Welcome back to my Home Movies! This week, we return to the Planet of the Apes! Yes, hitting shelves today is Kingdom of the Planet of the Apes. There’s also two separate Albert Brooks films joining the Criterion Collection. What other movies are being released or re-released? Read on to find out…
Joey’s Top Pick
Kingdom of the Planet of the Apes
This franchise has never blown me away, but it’s hard to argue that Kingdom of the Planet of the Apes doesn’t have the series in a strong new place. If it’s the start of a new trilogy, or whatever they wind up doing, I’m more than happy to give it a real chance.

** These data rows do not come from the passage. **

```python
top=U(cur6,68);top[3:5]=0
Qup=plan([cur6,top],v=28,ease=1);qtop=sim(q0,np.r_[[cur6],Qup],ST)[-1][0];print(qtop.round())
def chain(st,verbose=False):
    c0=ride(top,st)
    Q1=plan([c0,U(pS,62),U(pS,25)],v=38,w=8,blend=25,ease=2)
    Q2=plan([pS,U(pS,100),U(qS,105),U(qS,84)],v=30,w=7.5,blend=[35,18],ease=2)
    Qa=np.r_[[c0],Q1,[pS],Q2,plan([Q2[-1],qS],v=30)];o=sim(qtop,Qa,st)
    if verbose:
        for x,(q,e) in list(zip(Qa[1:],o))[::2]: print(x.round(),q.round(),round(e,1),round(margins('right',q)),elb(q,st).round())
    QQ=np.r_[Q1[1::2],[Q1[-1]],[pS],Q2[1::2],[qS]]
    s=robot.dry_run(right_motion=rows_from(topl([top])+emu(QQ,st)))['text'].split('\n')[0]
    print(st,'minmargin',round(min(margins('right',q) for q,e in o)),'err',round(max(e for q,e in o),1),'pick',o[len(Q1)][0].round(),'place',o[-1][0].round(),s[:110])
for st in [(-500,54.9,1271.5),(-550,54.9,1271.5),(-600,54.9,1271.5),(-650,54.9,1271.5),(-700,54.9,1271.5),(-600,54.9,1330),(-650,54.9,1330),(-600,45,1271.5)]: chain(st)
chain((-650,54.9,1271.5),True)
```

My review here on the site began like so:
Here’s the thing. I appreciate what all of the modern installments of the Planet of the Apes franchise has been doing. I think this reboot series, consisting previously of the trilogy that is Rise of the Planet of the Apes, Dawn of the Planet of the Apes, and War for the Planet of the Apes is rock solid. At the same time, I’ve never loved the films like everyone else seems to. There’s just some kind of disconnect when it comes to this series. So, when I say that Kingdom of the Planet of the Apes is pretty good and I largely enjoyed it, you can take that as a run of the mill recommendation, or a sign that the property might be growing on me. The choice is yours.
Kingdom of the Planet of the Apes runs about thirty minutes too long, but has an impressively consistent tone, full of intensity and strong visuals. Whether you look at it as the fourth film in this timeline, the first of a new one, or whatever the case, it does manage to largely satisfy. The technology on display continues to evolve, and with it, the storytelling capabilities contained within.
Also Available This Week
Drive (4K)
The Garfield Movie
Mammals (TV)
Resident Alien: Season Three (TV)
Ride
Star Trek: Discovery – The Final Season (TV)

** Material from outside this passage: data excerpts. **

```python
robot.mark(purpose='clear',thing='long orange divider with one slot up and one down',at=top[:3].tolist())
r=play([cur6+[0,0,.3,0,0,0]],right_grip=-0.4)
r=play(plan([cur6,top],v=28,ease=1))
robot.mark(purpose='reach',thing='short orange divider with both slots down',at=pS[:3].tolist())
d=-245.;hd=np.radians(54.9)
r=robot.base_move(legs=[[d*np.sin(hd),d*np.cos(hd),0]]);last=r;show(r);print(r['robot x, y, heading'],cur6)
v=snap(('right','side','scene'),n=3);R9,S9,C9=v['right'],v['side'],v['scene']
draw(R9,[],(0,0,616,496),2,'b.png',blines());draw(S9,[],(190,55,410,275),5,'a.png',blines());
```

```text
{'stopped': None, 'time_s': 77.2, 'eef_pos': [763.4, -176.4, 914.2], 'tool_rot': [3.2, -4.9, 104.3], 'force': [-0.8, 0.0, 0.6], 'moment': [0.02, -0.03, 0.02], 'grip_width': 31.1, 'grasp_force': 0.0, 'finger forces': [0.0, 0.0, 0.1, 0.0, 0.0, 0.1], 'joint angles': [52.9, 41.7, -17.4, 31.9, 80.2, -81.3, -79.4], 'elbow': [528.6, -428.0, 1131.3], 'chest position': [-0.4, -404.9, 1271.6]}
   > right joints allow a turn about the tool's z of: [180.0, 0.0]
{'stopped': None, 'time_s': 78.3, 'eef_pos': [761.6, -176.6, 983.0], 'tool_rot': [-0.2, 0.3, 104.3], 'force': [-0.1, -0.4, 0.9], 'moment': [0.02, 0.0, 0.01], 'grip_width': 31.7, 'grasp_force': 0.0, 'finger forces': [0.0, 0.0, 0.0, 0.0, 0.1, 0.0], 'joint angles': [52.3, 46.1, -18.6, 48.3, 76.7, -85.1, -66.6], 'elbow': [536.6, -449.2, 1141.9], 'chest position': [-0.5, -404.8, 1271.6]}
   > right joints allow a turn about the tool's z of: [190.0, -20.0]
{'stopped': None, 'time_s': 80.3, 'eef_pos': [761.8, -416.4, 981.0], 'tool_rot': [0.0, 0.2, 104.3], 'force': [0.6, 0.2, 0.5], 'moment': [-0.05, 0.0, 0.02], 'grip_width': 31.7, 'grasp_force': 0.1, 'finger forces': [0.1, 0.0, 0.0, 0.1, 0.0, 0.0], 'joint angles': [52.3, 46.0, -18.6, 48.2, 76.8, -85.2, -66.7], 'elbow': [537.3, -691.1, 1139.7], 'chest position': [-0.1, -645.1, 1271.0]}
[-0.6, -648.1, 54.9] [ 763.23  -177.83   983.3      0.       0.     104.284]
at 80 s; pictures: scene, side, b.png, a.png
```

Succession: The Complete Series (TV)
Sudden Death (4K)
Watchmen: Chapter 1
The Watchers
What You Wish For
Criterion Corner
Mother
From The Criterion Collection: “Reeling after his second divorce and struggling with writer’s block, sci-fi novelist John Henderson (Albert Brooks) resolves to figure out where his life went wrong, and hits on an unorthodox solution: moving back in with his relentlessly disapproving, cheerfully passive-aggressive mother (Debbie Reynolds), whose favorite son has always been John’s younger brother, Jeff (Rob Morrow). It’s an experiment that, however harebrained, delivers surprising results. Brooks’s film perfectly blends the writer-director-star’s biting wit with insight and inviting warmth, while giving him a formidable foil in the delightful Reynolds, triumphant in a comeback role that’s equal parts caustic and charming.”
–
Real Life
From The Criterion Collection: “Decades before reality television reigned supreme, there was Albert Brooks’s debut feature, Real Life, a brilliantly deadpan, stylistically innovative satire about the perils and pitfalls of trying to capture the truth on film. The writer-director plays “Albert Brooks,” a narcissistic Hollywood filmmaker who plans to spend the year in Phoenix embedded with Warren and Jeanette Yeager (Charles Grodin and Frances Lee McCain) and their two children, deploying an arsenal of cutting-edge equipment (including the over-the-head Ettinauer 226XL camera) to capture an American family’s ordinary day-to-day. Chronicling the project’s disastrous fallout, as the meddlesome Albert can’t help getting too close to his subjects, this pioneering mockumentary is more relevant than ever amid today’s media landscape.”